LA DÉCISION FAISANT L’OBJET DU CONTRÔLE

[7]               La lettre de décision précise que Rupinder ne répond pas à la définition de personne à charge pour deux raisons. Voici l’extrait pertinent de cette lettre :

[traduction] Suivant les renseignements fournis dans votre demande, Rupinder Kaur Dehar a atteint l’âge de 22 ans le 5 juillet 2001. Elle ne répond pas à la définition de personne à charge pour les raisons suivantes :

 

a) Elle s’est mariée après avoir atteint l’âge de 22 ans.
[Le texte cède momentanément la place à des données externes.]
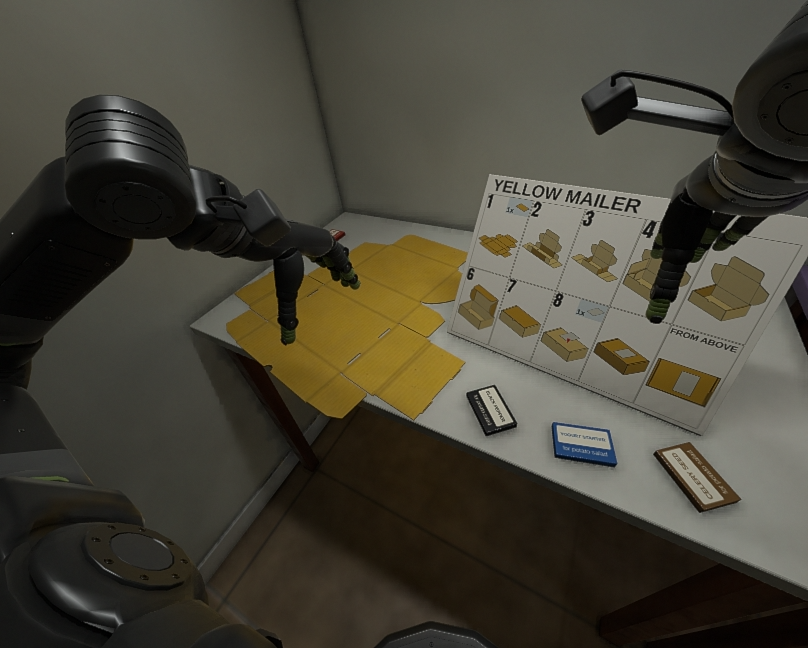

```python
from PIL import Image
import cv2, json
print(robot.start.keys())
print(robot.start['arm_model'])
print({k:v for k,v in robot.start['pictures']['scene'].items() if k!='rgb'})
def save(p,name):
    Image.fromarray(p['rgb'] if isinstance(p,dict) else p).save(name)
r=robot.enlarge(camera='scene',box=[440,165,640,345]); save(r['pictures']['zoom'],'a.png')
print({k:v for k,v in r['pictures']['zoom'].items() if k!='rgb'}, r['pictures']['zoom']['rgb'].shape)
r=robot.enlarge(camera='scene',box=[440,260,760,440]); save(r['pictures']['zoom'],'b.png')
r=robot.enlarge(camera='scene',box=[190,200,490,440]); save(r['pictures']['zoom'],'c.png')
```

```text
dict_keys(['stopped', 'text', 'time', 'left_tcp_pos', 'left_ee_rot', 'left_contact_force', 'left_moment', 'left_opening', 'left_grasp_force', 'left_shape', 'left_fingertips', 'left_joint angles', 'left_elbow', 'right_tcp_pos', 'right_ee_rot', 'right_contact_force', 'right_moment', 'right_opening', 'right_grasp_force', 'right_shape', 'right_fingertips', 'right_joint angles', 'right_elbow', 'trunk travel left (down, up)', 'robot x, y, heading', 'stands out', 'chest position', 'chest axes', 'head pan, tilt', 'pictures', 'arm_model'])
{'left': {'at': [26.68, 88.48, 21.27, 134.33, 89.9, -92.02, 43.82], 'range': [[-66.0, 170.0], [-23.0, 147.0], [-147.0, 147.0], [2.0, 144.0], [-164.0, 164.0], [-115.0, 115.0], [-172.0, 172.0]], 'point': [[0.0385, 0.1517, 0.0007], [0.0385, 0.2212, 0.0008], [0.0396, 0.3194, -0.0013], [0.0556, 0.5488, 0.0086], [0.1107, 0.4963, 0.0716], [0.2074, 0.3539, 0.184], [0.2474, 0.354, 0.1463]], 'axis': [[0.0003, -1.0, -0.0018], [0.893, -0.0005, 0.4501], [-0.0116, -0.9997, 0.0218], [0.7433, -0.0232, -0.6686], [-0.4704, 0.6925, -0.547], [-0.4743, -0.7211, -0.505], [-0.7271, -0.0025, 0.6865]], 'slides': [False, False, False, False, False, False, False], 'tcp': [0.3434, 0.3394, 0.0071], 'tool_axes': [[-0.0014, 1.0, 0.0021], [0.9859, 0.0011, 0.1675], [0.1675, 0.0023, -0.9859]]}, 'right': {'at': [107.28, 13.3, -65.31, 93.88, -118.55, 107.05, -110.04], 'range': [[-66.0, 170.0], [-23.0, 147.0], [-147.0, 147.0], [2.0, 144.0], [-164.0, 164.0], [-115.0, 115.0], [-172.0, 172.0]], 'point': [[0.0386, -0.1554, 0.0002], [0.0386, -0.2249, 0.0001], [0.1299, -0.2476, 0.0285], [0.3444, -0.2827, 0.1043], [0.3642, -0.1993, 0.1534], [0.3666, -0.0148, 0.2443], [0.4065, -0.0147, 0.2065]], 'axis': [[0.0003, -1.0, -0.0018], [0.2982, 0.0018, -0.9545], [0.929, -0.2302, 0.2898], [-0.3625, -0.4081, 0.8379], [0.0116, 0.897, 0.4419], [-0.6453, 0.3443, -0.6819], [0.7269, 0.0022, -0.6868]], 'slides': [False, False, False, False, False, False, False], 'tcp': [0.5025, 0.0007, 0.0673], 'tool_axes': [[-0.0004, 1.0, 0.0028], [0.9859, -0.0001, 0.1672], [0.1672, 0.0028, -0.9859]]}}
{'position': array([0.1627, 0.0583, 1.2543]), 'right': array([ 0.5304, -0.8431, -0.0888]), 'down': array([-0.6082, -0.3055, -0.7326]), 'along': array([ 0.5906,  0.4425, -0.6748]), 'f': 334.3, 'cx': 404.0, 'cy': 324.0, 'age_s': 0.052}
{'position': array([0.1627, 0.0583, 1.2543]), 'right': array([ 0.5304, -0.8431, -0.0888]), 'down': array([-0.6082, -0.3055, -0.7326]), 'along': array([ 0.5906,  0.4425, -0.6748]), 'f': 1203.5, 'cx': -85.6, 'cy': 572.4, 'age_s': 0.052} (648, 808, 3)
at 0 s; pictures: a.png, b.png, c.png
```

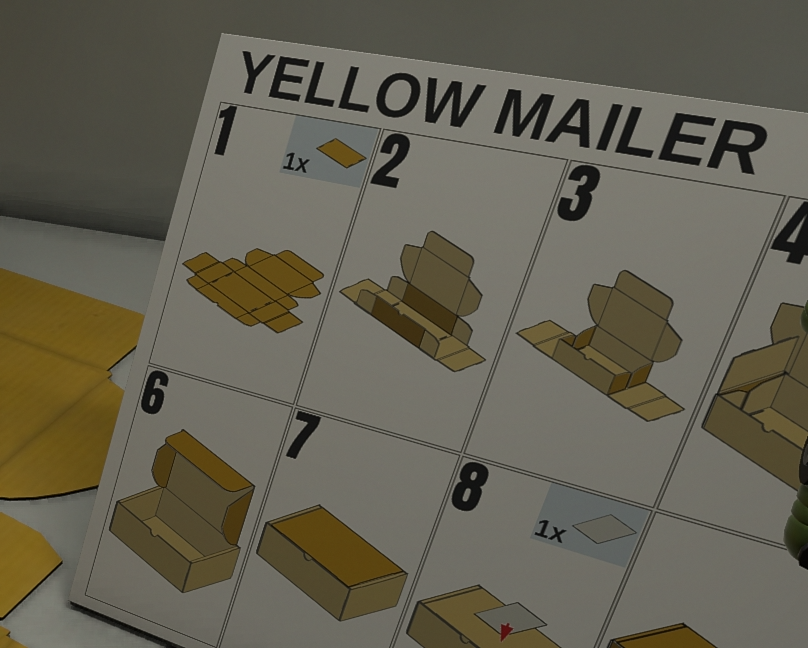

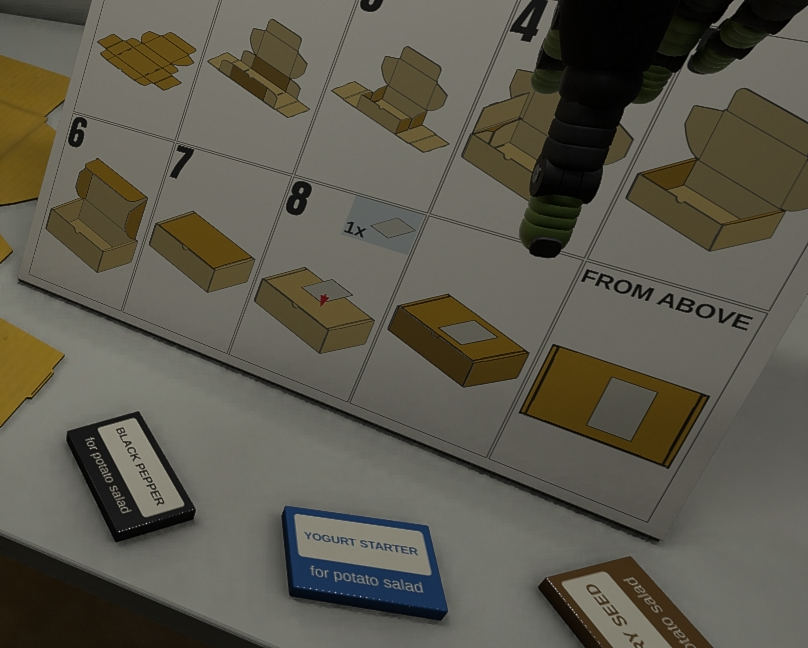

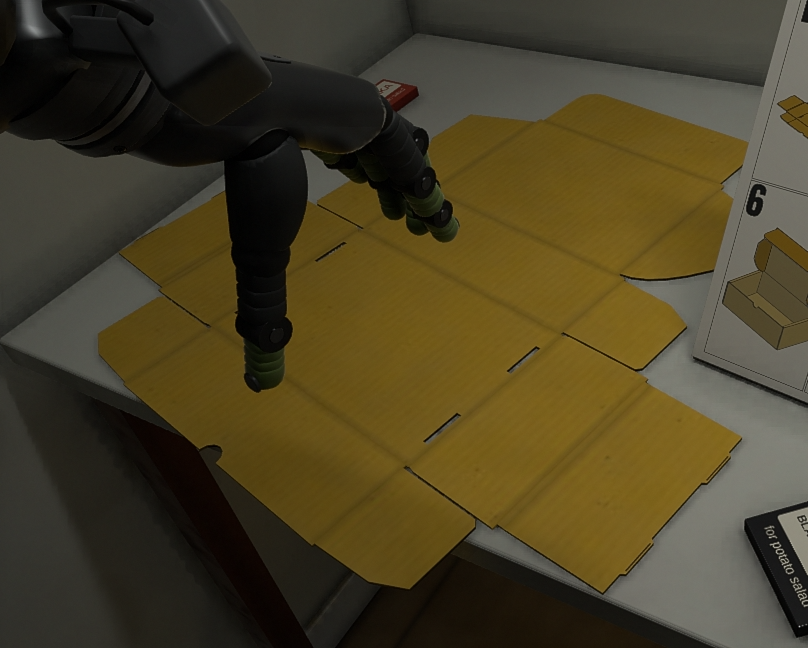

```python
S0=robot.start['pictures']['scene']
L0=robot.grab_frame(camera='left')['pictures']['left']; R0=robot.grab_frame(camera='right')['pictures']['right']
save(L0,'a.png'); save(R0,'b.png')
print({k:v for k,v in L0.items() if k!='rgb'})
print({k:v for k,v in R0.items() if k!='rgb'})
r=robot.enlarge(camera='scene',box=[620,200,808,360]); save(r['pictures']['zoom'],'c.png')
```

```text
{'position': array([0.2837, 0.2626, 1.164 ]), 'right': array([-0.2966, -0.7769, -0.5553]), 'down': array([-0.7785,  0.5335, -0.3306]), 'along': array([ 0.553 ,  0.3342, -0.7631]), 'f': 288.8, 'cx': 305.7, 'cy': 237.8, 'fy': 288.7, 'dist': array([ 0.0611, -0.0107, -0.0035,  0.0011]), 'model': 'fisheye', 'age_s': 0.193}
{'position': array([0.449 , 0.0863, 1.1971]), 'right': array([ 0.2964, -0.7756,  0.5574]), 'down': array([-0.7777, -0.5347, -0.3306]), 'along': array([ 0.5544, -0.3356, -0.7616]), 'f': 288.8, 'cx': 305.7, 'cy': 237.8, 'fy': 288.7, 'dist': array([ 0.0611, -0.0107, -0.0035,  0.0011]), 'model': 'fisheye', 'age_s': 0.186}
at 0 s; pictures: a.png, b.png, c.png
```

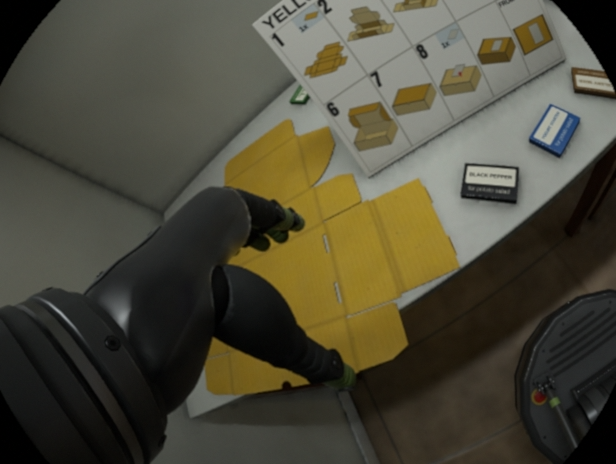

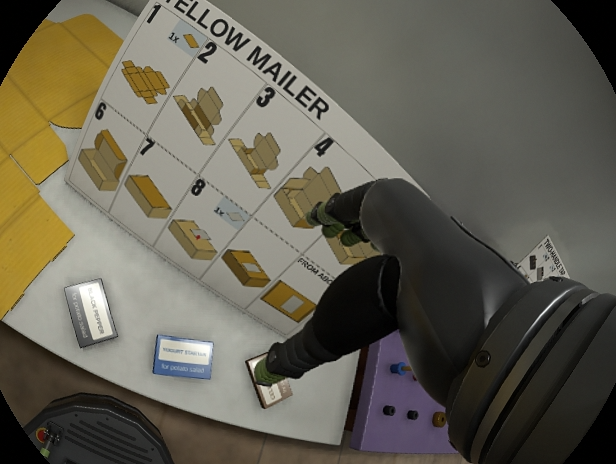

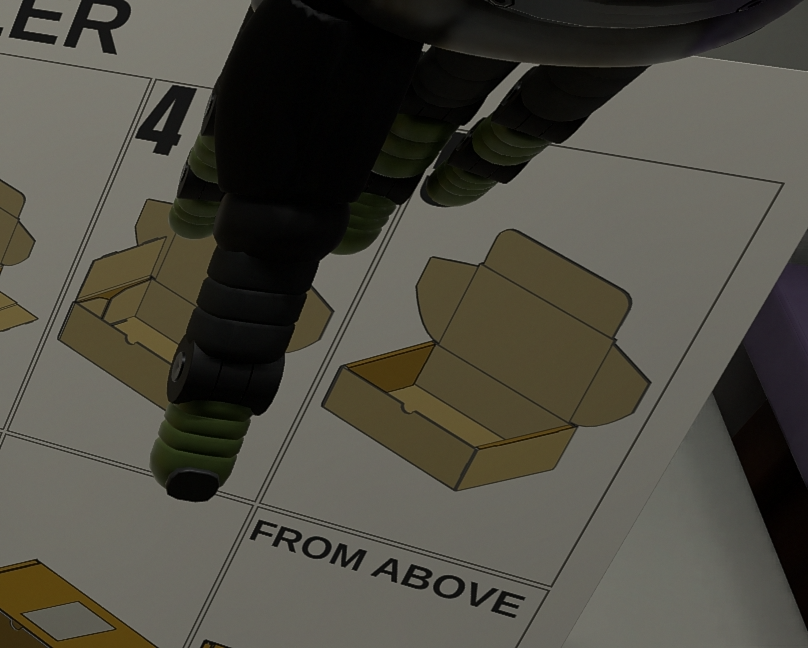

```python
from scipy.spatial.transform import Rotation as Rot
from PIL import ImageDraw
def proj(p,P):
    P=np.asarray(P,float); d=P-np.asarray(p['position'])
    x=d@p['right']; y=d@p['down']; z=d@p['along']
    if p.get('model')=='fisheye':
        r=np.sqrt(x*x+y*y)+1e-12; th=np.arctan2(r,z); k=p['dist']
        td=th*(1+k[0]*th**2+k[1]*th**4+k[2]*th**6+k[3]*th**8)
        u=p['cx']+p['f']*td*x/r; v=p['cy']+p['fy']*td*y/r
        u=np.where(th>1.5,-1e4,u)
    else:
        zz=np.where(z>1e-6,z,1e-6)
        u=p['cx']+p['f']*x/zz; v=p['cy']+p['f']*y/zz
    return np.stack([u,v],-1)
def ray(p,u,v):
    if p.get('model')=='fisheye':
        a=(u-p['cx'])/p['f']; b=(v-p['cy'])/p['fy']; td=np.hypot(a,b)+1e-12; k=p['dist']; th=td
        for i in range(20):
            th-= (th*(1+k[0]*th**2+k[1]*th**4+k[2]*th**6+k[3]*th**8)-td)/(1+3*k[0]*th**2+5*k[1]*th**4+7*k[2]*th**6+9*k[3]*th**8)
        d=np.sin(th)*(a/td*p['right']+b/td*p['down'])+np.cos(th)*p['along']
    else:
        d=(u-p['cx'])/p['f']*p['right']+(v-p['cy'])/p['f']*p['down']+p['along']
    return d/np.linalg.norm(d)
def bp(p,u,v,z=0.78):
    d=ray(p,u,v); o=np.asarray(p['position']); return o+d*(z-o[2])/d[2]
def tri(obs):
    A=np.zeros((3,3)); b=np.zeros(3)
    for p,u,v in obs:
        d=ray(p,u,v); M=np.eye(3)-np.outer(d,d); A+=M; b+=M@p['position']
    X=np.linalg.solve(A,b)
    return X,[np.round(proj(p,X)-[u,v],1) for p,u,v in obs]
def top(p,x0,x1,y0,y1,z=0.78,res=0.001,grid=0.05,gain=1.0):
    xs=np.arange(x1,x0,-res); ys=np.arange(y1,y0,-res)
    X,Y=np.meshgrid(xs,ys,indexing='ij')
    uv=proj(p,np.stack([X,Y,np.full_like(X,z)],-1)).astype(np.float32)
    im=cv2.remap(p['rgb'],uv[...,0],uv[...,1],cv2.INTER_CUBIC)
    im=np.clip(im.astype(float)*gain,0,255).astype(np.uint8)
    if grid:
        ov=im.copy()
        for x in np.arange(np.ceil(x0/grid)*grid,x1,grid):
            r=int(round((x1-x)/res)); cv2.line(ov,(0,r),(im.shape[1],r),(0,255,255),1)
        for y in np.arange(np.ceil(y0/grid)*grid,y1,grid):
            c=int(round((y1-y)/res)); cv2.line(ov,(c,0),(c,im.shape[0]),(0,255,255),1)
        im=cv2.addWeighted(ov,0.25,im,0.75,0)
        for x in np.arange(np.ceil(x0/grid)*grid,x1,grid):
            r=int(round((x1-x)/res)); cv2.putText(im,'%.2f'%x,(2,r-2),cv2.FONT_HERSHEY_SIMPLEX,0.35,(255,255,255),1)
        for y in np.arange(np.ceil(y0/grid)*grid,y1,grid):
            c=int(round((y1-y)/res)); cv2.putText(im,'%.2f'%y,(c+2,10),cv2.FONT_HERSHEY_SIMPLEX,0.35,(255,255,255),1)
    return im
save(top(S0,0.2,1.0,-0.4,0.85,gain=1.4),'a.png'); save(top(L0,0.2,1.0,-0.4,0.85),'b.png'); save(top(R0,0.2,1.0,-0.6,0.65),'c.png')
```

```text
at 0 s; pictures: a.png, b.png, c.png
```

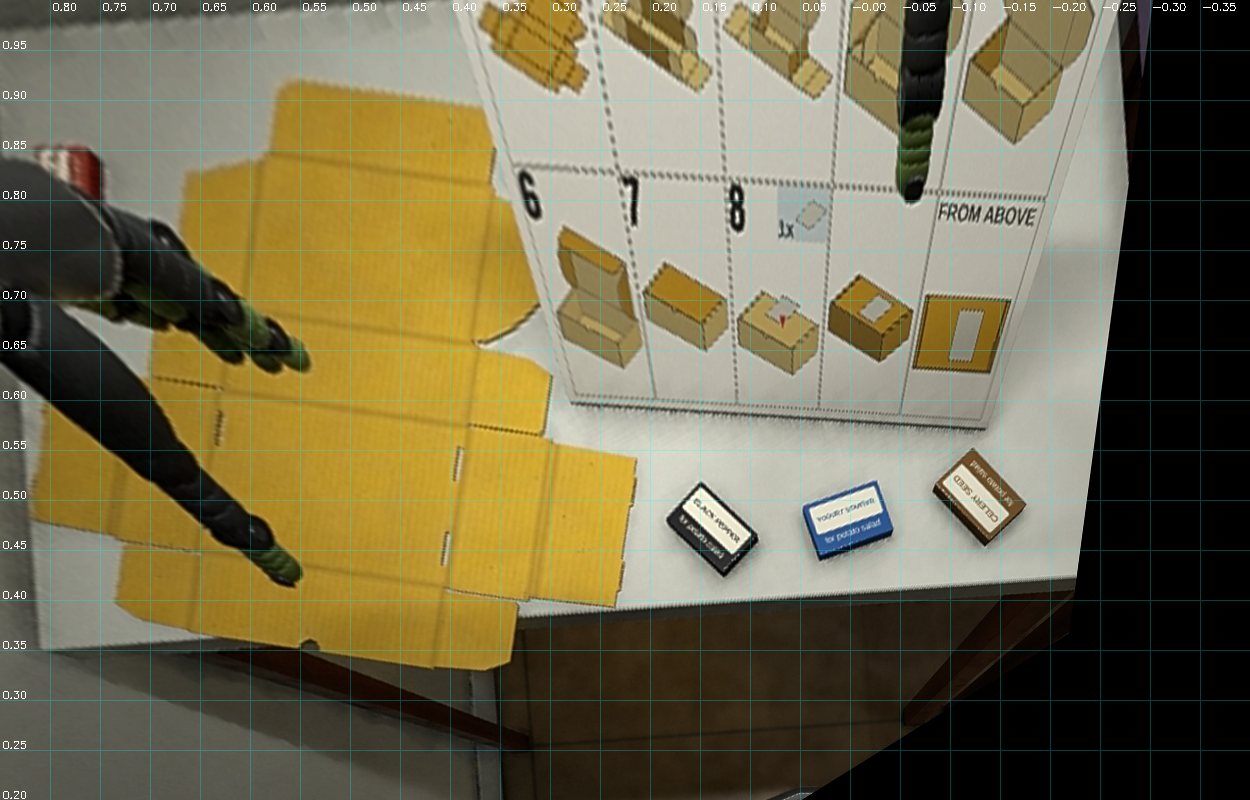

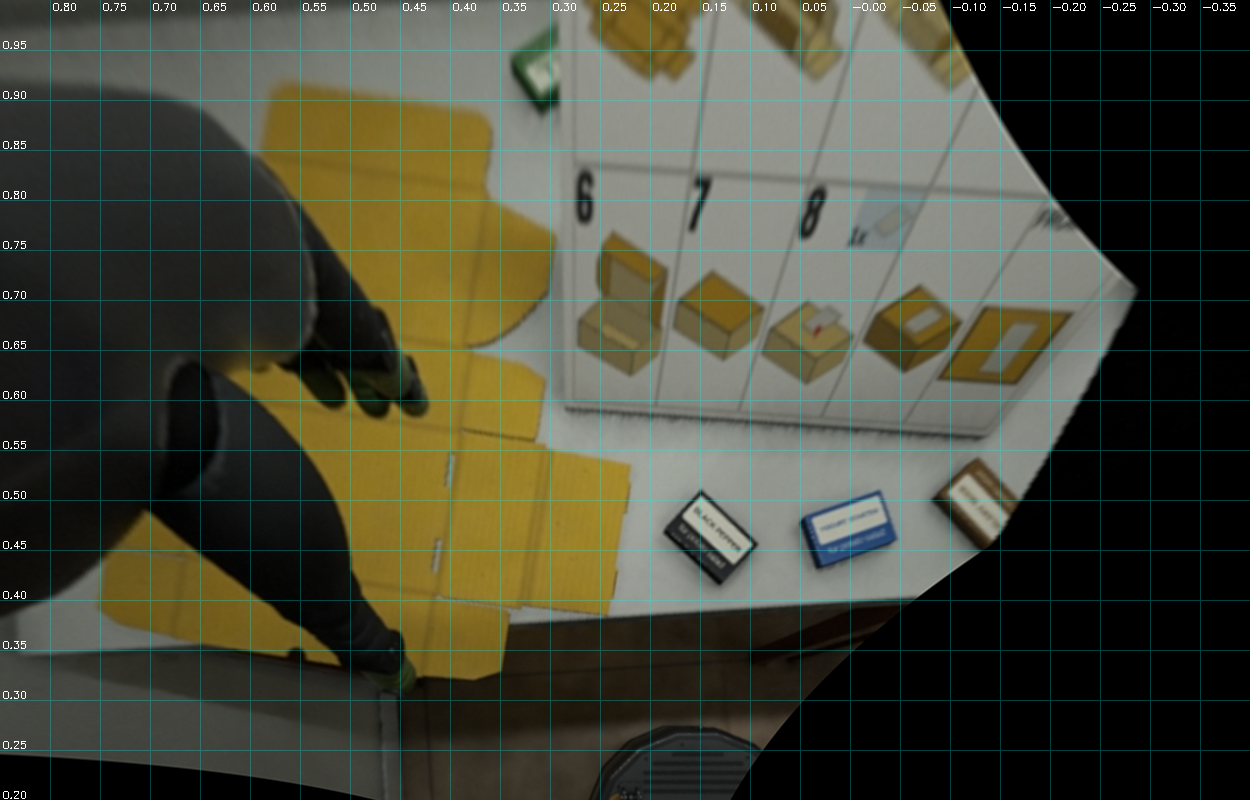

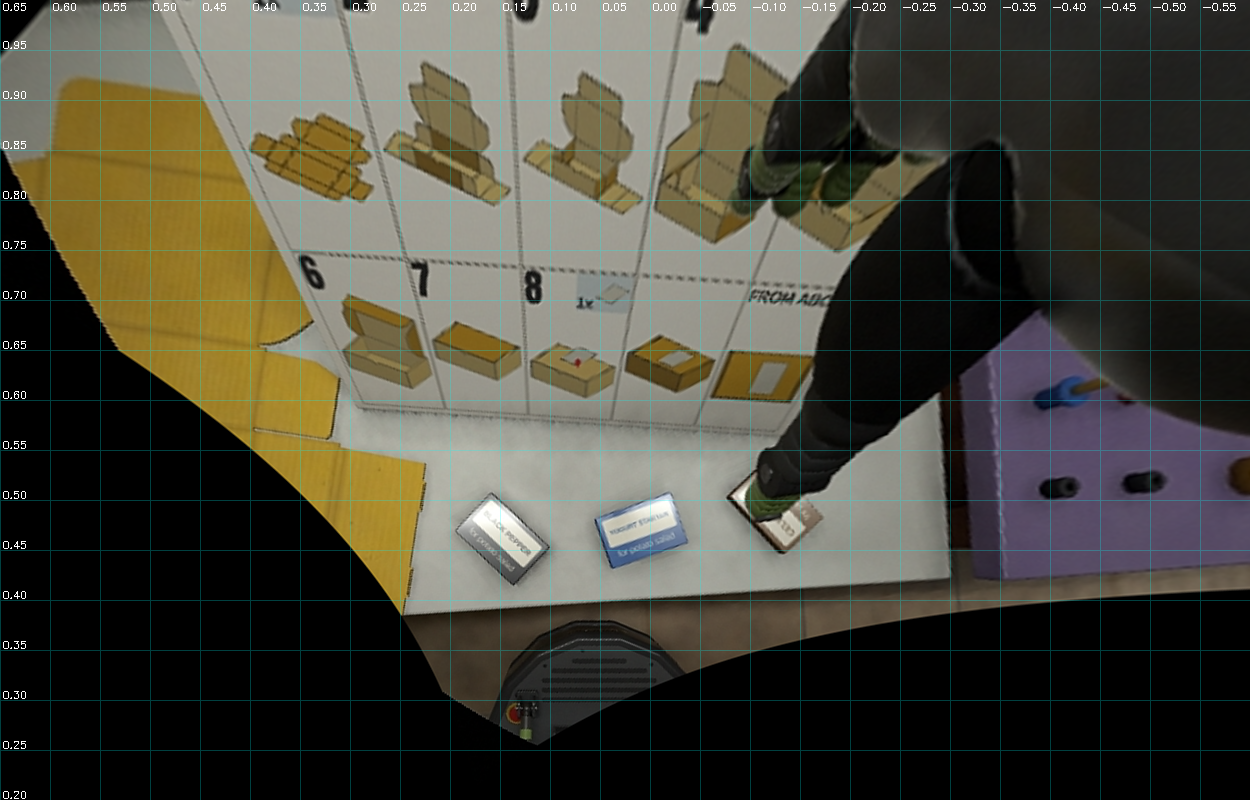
En conséquence, elle n’est visée par aucun des alinéas (a), b) ou c)) dont il a déjà été question dans la présente lettre [c.‑à‑d. les sous-alinéas b)(i), (ii) ou (iii) de la définition d’« enfant à charge » du Règlement].

 

b) Depuis 2003, elle est inscrite à un programme d’apprentissage à distance, ce qui indique qu’elle ne suit pas activement à temps plein des cours de formation générale.

 

En conséquence, on ne peut dire que, depuis qu’elle a atteint l’âge de 22 ans, Rupinder Kaur Dehar n’a pas cessé d’être inscrite à un établissement d’enseignement postsecondaire accrédité par les autorités gouvernementales compétentes et de fréquenter celui‑ci, et d’y suivre activement à temps plein des cours de formation générale, théorique ou professionnelle.

 

 

[8]               Voici les extraits pertinents des notes versées dans le Système de traitement informatisé des dossiers d’immigration (STIDI) :

[traduction]

 

RUPINDER KAUR DEHAR (née le 05 JUL 79) – ÂGÉE DE PLUS DE 22 ANS À LA DATE DE RÉFÉRENCE.

 

[…]

 

ÉVALUATION DE SON STATUT D’ENFANT À CHARGE :

-           S’EST MARIÉE LE 27 MARS 2005, C.‑À‑D. APRÈS AVOIR ATTEINT L’ÂGE DE 22 ANS

-           RUPINDER KAUR A ATTEINT L’ÂGE DE 22 ANS LE 05 JUILLET 2001.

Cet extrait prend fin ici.